Lloyd Evans Lloyd Evans

If you have teenage boys who loathe the very idea of theatre, send them to The Play That Goes Wrong

Plus: a new play set in south Wales that overuses Alan Bennett’s trick of forcing laughs by getting senior characters to swear

The Play That Goes Wrong. Photo: Alastair Muir 
issue 20 September 2014

It’s taken a while but here it is. The Play That Goes Wrong is like Noises Off, but simpler. Michael Frayn’s cumbersome backstage farce asked us to follow the actors’ personal stories as well as their on-stage foul-ups, and the surfeit of detail proved a bit of a brain-scrambler. This is a badly rehearsed thriller played by useless amateurs on a disintegrating set. Good clean knockabout.

Some of the background information is puzzling. The troupe calls itself the Cornley Polytechnic Drama Society even though polytechnics no longer exist. And their decision to put on a creaky 1920s murder mystery seems a little perverse. Aside from the booby-trapped props and collapsing furniture, they haven’t a clue how to bodge their way out of difficulties. This slightly mars the comic effect. A corpse has to be stretchered off and when the stretcher breaks, the actors abandon the corpse and remove the stretcher. Real actors would abandon the stretcher and remove the corpse. When a jammed door traps a player off-stage he delivers his lines as if he were on-stage. But why?

The show, written by two of the cast, suffers very slightly from the vice it sets out to mock: staginess. To impersonate a really bad actor takes a really good actor, and a few of these aren’t up to it. One stands out.
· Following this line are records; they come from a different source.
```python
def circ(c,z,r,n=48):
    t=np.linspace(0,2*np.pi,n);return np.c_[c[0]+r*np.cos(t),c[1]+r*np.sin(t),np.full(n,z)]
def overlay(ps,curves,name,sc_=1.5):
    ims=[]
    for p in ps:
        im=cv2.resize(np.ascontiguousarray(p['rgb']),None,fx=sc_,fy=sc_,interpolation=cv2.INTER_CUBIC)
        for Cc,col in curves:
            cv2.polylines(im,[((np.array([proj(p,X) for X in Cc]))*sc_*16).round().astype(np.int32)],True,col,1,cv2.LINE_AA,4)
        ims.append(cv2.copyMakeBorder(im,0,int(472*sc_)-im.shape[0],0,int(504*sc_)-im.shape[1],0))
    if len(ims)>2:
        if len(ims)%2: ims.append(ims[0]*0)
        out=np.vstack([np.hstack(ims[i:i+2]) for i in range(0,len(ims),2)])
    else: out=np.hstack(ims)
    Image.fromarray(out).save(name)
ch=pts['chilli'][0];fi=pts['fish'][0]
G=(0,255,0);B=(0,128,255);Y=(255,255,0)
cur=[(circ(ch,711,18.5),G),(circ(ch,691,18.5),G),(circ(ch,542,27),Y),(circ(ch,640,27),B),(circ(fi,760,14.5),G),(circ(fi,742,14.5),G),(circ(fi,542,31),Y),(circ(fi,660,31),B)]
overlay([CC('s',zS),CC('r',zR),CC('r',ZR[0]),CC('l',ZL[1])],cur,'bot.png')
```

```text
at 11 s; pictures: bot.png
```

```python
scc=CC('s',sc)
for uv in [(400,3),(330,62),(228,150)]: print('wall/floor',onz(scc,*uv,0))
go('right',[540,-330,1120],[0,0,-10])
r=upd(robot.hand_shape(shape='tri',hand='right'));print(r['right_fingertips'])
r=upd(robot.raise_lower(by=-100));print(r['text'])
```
Dave Hearn plays a chinless toff in the first half and a dim gardener in the second, and he brilliantly conveys the awkward and narcissistic self-consciousness of an amateur thesp who can barely contain his glee at having reached the West End.

At a guess, I’d say this show will do very nicely at the box office but my verdict is irrelevant because farces of this kind, like musicals, tend to be impervious to critical analysis.